Voilà comment elle voit le rôle du voile :
s'habiller subtilement, ne pas attirer l'envie, avoir un
espace privé. Et le maquillage? " J'adore ça,
s'exclame-t-elle, mais je n'en met que très peu et
je garde ça très simple. L'Islam n'empêche
pas les femmes d'être féminines.
C'est
d'abord aussi pour me faire plaisir à moi-même.
De la même façon, j'essaie toujours d'assortir
mon voile au reste de mes vêtements. Ça fait
plus chic, plus féminin. " Elle veut être
de la vague des femmes musulmanes éduquées
à l'occidentale mais assumant leur identité
et leurs traditions. " Un de mes objectifs est de prouver
que mon voile ne cache pas mon intelligence, qu'il ne m'empêche
pas d'avoir une carrière et un rôle à
jouer dans la société. " Elle veut briser
l'image négative des femmes voilées que véhicule
l'Occident. " Il y a quelques années j'ai appliqué
pour des postes de vendeuses dans les boutiques du centre-ville
comme emploi d'été. Aucune réponse.
C'est comme si je n'avais rien fait du tout. Les gens ont
peur de la réaction de la clientèle face au
voile. Je pense que tout passe par l'échange et le
dialogue. Je ne suis pas seulement entourée de musulmans.
C'est en discutant, en heurtant nos idées contre
celles des autres que peut-être un jour le voile n'aura
plus cette connotation uniquement négative qu'il
a aujourd'hui. " Les inégalités entre
les hommes et les femmes dans le monde musulman n'ont rien
avoir avec le voile. " C'est une évolution sociale
qu'il faut. Porter le voile signifie que j'accepte de suivre
ma religion. Je ne vais pas en boîte de nuit et je
ne bois pas d'alcool par exemple. Mais ça ne veut
pas dire que je ne vais pas aller voter ou dire tout haut
ce que je pense de tel ou tel évènement. Parce
que ça je le fais tous les jours. " Le voile
est pour elle un peu comme une barrière raciale.
" Parfois c'est la seule chose que les gens vont voir.
Mon voile et puis plus rien. Si on me demande d'enlever
mon voile c'est comme si on demandait à une personne
de race noire de changer de peau.
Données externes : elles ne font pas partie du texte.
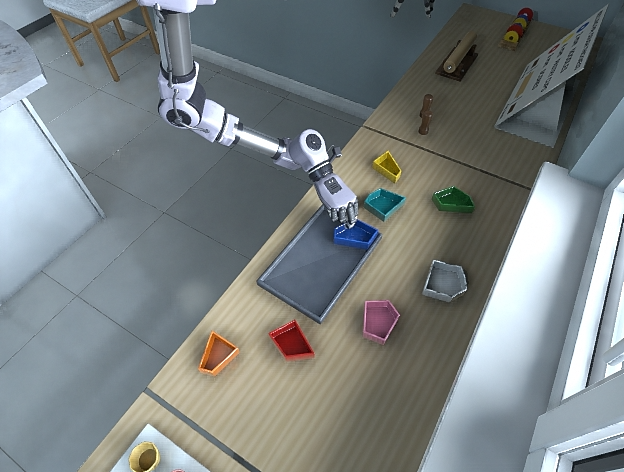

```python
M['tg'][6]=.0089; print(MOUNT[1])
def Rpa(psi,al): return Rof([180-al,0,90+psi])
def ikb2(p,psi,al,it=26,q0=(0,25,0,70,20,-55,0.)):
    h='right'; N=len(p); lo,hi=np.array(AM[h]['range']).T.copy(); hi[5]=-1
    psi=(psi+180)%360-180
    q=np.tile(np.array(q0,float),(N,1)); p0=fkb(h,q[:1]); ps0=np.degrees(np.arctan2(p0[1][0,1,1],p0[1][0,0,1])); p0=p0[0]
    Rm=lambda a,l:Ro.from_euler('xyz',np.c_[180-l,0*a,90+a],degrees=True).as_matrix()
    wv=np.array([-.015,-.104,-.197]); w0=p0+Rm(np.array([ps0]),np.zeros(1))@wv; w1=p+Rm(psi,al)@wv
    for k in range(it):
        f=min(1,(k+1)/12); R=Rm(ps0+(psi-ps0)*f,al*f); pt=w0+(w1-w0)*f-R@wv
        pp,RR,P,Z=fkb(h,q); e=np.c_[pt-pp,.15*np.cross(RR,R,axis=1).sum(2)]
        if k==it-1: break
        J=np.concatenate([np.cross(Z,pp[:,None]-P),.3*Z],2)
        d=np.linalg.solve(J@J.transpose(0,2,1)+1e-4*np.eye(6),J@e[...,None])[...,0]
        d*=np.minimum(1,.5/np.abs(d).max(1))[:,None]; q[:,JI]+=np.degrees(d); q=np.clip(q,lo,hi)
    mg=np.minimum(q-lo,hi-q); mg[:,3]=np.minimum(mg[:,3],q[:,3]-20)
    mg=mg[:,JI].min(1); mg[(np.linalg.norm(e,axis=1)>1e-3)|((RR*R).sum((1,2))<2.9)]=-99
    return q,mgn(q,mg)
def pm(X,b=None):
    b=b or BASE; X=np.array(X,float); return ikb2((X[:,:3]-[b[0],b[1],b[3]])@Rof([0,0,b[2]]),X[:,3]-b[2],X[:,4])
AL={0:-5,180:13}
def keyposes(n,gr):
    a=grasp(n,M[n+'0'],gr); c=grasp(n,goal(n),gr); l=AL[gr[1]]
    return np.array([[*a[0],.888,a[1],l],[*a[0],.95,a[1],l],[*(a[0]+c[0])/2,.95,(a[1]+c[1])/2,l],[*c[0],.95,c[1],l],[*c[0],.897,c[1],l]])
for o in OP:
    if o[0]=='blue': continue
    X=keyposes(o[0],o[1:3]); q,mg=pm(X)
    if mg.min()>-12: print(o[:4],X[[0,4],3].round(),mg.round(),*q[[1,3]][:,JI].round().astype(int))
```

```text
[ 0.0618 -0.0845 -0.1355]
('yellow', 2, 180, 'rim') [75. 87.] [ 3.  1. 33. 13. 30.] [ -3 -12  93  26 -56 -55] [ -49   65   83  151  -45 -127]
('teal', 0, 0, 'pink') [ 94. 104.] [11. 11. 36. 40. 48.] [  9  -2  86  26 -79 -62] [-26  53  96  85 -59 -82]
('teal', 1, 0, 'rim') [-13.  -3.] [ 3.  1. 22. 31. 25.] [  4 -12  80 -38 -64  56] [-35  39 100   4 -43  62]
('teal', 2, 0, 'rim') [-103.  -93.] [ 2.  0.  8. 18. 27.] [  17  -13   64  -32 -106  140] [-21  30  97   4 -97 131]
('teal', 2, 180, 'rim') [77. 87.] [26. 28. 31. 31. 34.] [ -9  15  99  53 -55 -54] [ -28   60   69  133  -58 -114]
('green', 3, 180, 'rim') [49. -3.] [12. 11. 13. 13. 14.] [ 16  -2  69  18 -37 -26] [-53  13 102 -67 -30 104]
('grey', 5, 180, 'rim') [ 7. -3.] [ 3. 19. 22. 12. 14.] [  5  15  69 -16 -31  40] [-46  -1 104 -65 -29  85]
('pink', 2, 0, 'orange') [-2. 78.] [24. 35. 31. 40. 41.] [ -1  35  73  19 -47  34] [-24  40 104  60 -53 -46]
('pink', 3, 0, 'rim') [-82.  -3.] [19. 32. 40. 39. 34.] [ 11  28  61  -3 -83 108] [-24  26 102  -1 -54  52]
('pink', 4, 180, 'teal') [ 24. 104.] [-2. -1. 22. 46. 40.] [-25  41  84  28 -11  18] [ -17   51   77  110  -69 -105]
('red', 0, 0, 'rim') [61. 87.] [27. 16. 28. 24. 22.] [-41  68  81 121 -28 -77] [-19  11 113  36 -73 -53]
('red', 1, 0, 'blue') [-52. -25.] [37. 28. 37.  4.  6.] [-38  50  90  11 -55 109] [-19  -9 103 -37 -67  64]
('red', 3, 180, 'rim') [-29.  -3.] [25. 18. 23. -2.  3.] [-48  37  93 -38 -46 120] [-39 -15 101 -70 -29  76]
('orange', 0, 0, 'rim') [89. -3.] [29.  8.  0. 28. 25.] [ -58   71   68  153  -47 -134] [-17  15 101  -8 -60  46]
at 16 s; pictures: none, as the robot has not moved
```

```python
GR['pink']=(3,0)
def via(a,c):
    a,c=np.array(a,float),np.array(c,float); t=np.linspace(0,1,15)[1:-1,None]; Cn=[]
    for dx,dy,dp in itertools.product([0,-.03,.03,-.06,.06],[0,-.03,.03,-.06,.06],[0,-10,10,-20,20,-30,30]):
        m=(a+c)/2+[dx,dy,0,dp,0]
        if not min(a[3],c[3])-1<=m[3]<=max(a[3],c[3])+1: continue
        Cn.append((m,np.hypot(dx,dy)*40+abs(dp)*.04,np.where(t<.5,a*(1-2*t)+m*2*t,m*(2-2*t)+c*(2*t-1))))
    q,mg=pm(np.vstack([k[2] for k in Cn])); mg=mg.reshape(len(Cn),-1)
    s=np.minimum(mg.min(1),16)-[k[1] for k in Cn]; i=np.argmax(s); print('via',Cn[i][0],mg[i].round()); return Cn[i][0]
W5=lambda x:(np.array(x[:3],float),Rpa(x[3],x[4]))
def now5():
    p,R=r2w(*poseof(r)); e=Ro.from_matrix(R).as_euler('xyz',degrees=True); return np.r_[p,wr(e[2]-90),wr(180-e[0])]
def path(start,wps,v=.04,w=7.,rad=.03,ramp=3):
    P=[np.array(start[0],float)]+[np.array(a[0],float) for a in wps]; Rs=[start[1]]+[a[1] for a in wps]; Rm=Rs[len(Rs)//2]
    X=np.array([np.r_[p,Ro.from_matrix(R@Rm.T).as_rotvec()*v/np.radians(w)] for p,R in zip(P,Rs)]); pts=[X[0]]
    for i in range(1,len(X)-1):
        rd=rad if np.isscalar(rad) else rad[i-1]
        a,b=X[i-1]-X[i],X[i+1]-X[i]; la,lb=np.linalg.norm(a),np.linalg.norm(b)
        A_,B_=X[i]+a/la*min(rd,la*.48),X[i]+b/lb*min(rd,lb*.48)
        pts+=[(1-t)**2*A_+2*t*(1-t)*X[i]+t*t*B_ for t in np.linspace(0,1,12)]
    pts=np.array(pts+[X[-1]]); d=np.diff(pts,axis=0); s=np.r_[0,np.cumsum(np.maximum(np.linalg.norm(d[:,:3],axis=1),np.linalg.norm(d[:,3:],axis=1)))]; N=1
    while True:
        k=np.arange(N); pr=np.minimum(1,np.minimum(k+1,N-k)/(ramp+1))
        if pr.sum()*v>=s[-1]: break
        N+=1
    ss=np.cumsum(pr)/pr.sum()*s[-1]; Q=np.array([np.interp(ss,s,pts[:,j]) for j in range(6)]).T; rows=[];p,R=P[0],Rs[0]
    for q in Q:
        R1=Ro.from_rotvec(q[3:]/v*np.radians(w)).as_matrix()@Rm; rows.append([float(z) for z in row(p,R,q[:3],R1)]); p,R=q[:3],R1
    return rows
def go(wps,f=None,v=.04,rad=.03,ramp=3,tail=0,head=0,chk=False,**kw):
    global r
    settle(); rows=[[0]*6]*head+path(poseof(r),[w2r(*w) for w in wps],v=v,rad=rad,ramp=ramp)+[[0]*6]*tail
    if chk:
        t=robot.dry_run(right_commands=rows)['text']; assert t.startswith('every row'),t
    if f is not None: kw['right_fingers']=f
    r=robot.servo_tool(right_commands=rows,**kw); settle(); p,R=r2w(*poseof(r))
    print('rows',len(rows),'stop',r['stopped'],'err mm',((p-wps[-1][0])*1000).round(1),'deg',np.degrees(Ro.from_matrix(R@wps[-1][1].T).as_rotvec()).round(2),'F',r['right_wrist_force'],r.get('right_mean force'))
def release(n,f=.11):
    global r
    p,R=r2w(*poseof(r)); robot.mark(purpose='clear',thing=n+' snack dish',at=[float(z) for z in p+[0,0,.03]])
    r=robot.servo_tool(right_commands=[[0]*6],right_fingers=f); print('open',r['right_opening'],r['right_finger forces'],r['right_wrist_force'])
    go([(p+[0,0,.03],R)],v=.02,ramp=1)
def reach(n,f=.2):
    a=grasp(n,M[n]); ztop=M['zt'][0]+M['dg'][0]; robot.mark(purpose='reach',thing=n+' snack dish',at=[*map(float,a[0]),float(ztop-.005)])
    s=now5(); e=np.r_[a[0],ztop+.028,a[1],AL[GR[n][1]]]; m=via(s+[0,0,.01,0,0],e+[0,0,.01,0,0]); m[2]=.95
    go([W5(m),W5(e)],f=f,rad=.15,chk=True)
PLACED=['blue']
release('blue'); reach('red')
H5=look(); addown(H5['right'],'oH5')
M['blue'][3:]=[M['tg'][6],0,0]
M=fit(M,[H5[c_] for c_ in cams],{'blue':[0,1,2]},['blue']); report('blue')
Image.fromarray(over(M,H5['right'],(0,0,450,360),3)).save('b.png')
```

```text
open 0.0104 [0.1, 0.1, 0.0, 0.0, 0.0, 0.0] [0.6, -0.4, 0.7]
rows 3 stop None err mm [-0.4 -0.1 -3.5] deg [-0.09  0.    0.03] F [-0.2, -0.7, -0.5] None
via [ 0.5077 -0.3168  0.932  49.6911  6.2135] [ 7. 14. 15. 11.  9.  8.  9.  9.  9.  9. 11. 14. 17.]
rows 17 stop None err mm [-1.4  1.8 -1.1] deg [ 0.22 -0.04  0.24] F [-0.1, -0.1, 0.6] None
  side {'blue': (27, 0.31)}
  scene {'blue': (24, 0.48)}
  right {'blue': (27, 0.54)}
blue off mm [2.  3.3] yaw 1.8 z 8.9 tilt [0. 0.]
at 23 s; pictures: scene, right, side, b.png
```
C'est impossible à
accepter. " Même si dans son cas, elle sait très
bien que les mentalités n'évolueront peut-être
pas tout de suite, elle fait un pari pour l'avenir. "
Surtout parce que je voudrai qu'on arrête de condamner
ou d'avoir peur de l'Islam comme une religion dangereuse.
"
Témoignages
- Faridah,
36 ans, marocaine
- Mona,
23 ans, syrienne
- Avis
d'expert
Votre
point de vue:
Peut-on,
en Occident, dissocier le voile de l'image négative
qu'il projette du sort des femmes dans les sociétés
musulmanes?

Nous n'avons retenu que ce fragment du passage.